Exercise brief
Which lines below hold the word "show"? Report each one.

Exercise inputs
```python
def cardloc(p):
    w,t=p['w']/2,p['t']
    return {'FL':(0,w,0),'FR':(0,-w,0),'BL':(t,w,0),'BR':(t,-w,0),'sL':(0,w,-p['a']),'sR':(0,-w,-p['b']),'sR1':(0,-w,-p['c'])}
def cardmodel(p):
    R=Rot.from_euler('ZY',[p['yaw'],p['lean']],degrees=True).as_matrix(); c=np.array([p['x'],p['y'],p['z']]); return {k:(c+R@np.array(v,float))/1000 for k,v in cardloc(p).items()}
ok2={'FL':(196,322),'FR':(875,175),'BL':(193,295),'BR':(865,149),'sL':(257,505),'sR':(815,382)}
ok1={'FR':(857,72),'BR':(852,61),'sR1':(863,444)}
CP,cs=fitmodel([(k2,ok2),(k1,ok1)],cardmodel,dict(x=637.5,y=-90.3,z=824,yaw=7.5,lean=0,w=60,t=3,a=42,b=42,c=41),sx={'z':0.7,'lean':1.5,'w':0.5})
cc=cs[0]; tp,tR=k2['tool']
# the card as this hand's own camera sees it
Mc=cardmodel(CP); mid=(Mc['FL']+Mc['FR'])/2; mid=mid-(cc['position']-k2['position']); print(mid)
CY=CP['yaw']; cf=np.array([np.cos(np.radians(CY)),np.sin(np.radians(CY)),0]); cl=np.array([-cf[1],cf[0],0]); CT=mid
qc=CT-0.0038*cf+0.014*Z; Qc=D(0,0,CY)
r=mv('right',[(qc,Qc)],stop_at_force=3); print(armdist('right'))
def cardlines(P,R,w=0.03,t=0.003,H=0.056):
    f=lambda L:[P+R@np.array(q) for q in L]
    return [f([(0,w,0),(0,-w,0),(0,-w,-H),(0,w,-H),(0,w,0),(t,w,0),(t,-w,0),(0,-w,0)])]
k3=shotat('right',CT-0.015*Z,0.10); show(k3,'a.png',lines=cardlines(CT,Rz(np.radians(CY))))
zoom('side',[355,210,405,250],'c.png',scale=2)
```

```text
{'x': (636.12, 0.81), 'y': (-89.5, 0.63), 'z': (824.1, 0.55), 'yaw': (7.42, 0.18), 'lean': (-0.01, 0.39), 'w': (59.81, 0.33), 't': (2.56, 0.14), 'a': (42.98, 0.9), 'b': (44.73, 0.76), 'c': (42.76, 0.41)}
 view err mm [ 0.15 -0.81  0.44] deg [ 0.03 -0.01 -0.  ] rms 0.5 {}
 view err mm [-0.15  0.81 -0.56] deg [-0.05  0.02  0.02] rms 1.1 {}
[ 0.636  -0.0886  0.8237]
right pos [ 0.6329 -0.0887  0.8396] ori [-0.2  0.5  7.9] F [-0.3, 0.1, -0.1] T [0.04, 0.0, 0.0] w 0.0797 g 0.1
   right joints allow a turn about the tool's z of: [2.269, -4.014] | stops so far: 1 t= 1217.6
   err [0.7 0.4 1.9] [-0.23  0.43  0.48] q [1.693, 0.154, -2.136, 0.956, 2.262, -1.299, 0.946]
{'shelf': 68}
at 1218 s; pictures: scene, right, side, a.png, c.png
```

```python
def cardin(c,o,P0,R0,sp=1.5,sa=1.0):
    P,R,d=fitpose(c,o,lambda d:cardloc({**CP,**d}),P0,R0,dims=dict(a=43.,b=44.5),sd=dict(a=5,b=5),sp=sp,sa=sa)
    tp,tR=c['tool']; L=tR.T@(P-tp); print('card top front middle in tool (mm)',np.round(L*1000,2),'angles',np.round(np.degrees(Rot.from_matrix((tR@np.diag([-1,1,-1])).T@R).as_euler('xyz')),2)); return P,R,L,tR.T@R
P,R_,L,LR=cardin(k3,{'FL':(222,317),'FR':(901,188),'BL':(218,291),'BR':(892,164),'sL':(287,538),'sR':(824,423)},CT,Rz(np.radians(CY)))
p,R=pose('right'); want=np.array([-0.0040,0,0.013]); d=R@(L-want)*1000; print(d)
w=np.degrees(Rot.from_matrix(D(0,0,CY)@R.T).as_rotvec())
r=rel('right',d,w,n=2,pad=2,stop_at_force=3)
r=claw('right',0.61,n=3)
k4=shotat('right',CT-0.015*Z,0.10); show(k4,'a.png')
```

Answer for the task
k3=shotat('right',CT-0.015*Z,0.10); show(k3,'a.png',lines=cardlines(CT,Rz(np.radians(CY))))
k4=shotat('right',CT-0.015*Z,0.10); show(k4,'a.png')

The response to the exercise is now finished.